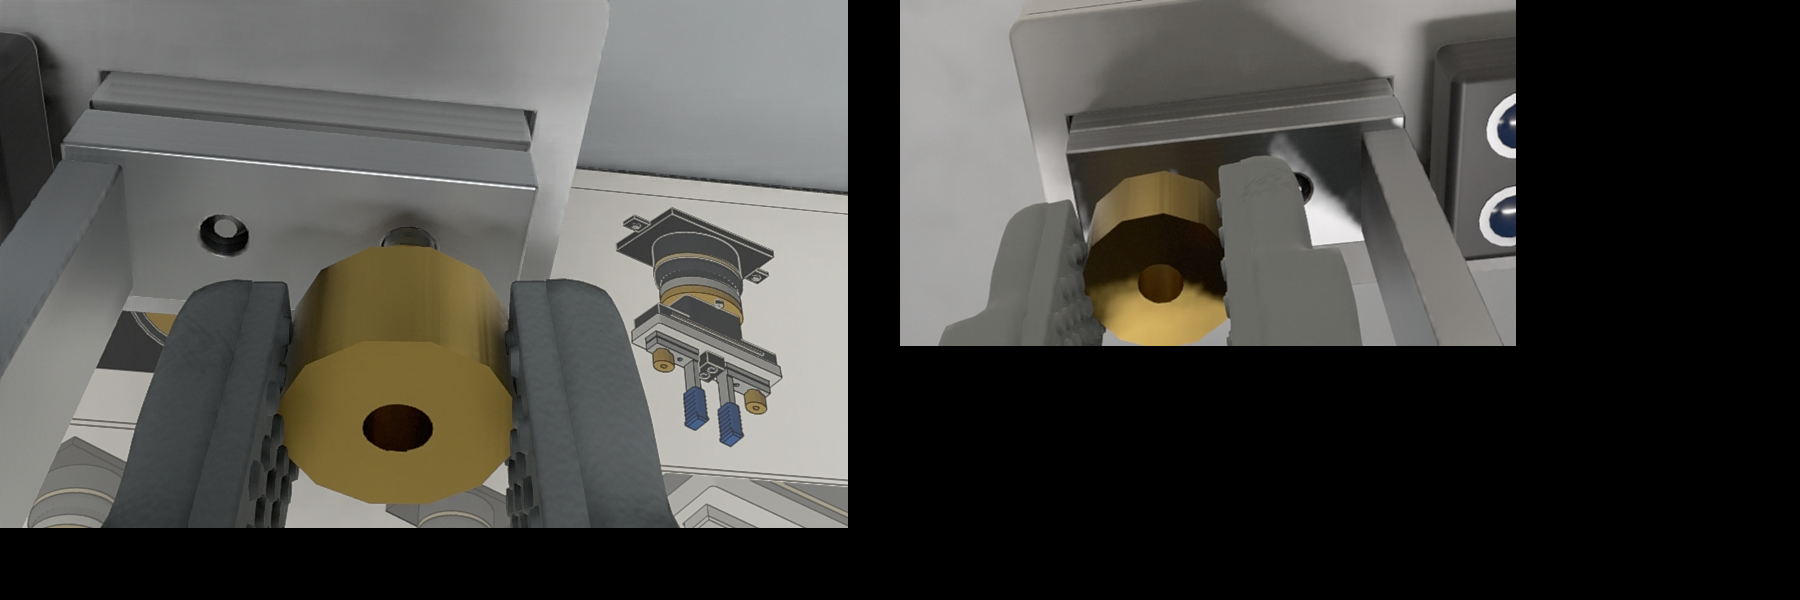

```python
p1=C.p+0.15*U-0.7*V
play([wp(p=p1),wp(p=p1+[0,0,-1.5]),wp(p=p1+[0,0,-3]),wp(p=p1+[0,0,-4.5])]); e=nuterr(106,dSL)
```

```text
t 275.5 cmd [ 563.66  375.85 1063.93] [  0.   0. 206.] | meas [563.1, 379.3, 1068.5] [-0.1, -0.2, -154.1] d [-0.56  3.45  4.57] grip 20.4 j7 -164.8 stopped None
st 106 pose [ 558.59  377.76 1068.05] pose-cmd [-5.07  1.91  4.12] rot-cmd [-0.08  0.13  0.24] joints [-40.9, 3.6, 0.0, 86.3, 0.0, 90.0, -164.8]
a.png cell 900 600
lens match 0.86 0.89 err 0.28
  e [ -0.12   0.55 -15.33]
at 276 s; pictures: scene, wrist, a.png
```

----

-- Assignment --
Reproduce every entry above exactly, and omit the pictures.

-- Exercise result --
```python
p1=C.p+0.15*U-0.7*V
play([wp(p=p1),wp(p=p1+[0,0,-1.5]),wp(p=p1+[0,0,-3]),wp(p=p1+[0,0,-4.5])]); e=nuterr(106,dSL)
```

```text
t 275.5 cmd [ 563.66  375.85 1063.93] [  0.   0. 206.] | meas [563.1, 379.3, 1068.5] [-0.1, -0.2, -154.1] d [-0.56  3.45  4.57] grip 20.4 j7 -164.8 stopped None
st 106 pose [ 558.59  377.76 1068.05] pose-cmd [-5.07  1.91  4.12] rot-cmd [-0.08  0.13  0.24] joints [-40.9, 3.6, 0.0, 86.3, 0.0, 90.0, -164.8]
a.png cell 900 600
lens match 0.86 0.89 err 0.28
  e [ -0.12   0.55 -15.33]
at 276 s; pictures: scene, wrist, a.png
```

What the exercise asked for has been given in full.